Interessant, maar vrij emotieloos verhaal over een superspionne
Erika Robuck is een Amerikaanse met heel wat romans op haar naam. Haar laatste pennenvrucht The invisible woman is de eerste die in het Nederlands verkrijgbaar is. Vertaler Kitty Pouwels koos, niet geheel verwonderlijk, voor De onzichtbare vrouw als titel. De auteur werd in 2014 in haar woonplaats Annapolis uitgeroepen tot schrijver van het jaar. Als E. Robuck is ze gestart met het schrijven van satire.
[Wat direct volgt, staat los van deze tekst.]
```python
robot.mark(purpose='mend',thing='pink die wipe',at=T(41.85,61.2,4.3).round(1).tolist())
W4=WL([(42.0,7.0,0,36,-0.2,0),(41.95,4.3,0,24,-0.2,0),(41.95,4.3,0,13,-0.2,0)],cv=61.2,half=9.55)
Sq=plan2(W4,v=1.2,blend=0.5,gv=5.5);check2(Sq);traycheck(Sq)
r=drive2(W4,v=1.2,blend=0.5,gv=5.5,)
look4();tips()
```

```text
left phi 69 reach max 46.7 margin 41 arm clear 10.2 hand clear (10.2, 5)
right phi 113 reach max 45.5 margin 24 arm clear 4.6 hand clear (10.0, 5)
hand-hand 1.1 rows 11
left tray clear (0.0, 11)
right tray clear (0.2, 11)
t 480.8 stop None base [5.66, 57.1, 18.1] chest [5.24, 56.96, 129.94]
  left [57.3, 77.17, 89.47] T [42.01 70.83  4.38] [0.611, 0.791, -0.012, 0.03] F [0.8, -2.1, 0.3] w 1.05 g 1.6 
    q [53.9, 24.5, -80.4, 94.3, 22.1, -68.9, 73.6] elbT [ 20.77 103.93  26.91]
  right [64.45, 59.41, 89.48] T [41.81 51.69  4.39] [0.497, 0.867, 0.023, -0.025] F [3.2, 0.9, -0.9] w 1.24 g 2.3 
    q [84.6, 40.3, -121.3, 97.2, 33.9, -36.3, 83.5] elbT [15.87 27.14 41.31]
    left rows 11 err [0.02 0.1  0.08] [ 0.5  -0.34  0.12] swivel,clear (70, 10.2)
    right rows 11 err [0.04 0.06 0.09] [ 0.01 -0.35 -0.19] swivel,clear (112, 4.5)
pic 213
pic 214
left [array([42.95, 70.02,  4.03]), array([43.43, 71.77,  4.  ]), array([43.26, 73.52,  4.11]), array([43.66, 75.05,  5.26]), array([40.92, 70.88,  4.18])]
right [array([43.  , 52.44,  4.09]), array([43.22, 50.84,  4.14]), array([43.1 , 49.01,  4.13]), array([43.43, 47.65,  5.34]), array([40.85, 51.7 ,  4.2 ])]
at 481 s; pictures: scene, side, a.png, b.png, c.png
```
Frankrijk, 1944. Virginia Hall zet voet op Franse bodem. Ze is Amerikaanse en een zeer gewaardeerde spionne binnen de SOE (Special Operations Executive), een Britse organisatie die nazi’s bespioneert en saboteert. Ze is radiotelegrafist, wat wil zeggen dat ze via een geheime zender de communicatie met de leidinggevenden in Londen verzorgt. Haar uiteindelijke bestemming is het berggebied van de Haute-Loire in het zuidoosten van het land. Ze heeft geen idee waarom ze specifiek naar het stadje Le Chambon-sur-Lignon gestuurd wordt. Op haar route daarheen doet ze twee andere plaatsen aan, waar ze telkens opnieuw het vertrouwen van lokale mensen moet winnen om haar doel – het organiseren van droppings ter bevoorrading en bewapening van de verzetstroepen – te kunnen realiseren.
‘Ze had de kracht van de totale nazibezetting niet kunnen bevatten, hoe die de lucht verpest en de mensen die die lucht inademen vergiftigt.’
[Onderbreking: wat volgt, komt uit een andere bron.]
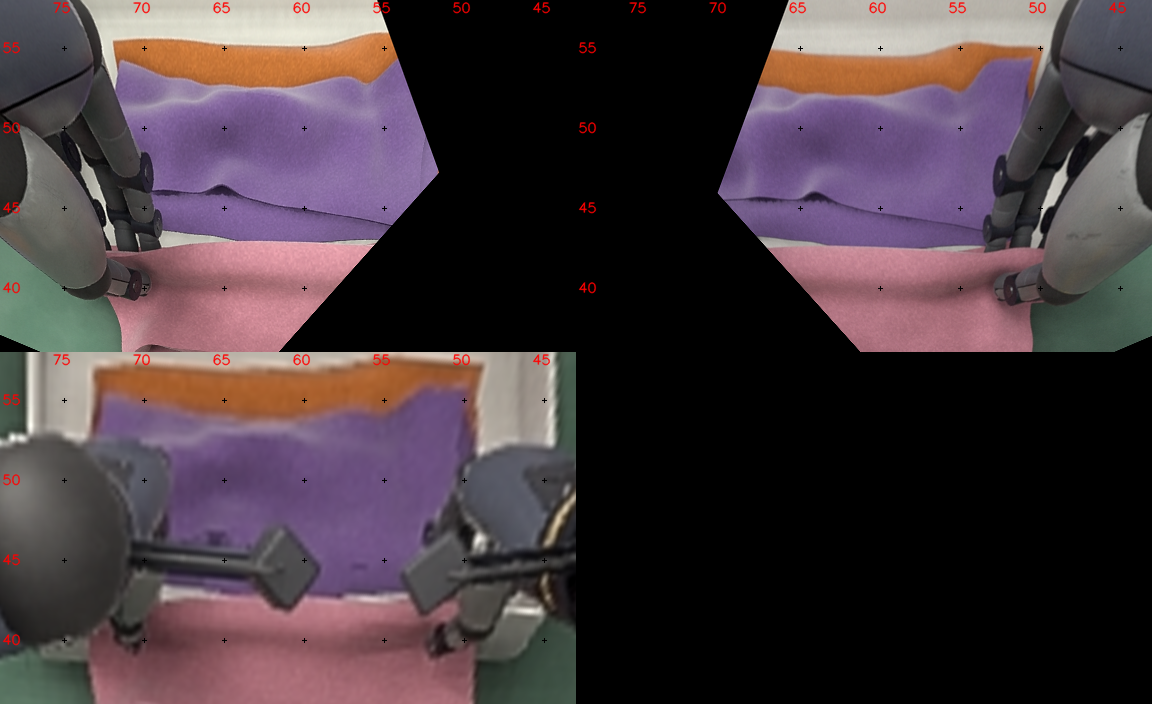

Terwijl we de gebeurtenissen tussen maart en augustus 1944 volgen, zijn er regelmatig flashbacks naar een eerdere missie van Hall in Frankrijk. Een die faliekant is afgelopen, nog steeds wordt ze gekweld door het verraad van een van haar teamleden. Nogmaals falen is sindsdien geen optie, ze boekt het ene succes na het andere, haar roem snelt haar vooruit. Wanneer ze ontdekt wat haar uiteindelijke taak in het afgelegen dorp Le Chambon is, staat de wereld even stil. Tussen de bedrijven door wordt informatie gedeeld over de milice, de Franse collaborateursbendes en over de maquis, de eenheden van de Franse verzetsbeweging.
‘Schuldgevoel wordt je vaste metgezel.’
Het boek is opgebouwd uit vier delen, elk genoemd naar een van Halls schuilnamen. Op geen enkel moment is de spionne zelf aan het woord, de lezer ervaart alles vanuit een vogelperspectief. Het zorgt voor een vrij eenzijdige en weinig gevarieerde blik op de situatie in Frankrijk. Hoewel de auteur haar best doet een meeslepend levensverhaal neer te zetten, komt De onzichtbare vrouw toch vooral over als een verslag, een opsomming van Halls handelingen. De manier van schrijven heeft het niet in zich de lezer mee te slepen. De ‘camera’ is bijna voortdurend ingezoomd, terwijl een ruimere blik op bijvoorbeeld de situatie in het hele land voor meer overzicht en momenten van rust had kunnen zorgen.
‘Een gevecht win je niet met je vuisten alleen.’
Pas in het nawoord geeft Robuck toelichting bij het personage Virginia Hall. Het wordt duidelijk dat deze dame niet is ontsproten aan het brein van de auteur, maar een bestaande spionne was. Ze legt uit hoe ze is omgegaan met de beschikbare feiten en op welke manier ze haar boek inhoudelijk heeft vormgegeven. Het aantal mensen rond Hall werd serieus ingeperkt, en op basis van meerdere personen werden nieuwe personages gecreëerd. Een afsluitend stukje geeft zoveel mogelijk antwoord op de vragen die na het lezen nog openstaan.
De onzichtbare vrouw is een mengeling van feiten en fictie. Ondanks de verschrikkelijke omstandigheden waarin Hall en anderen hun werk moesten doen, weet het boek niet echt te raken. Te veel verslaggeving, te weinig emotie.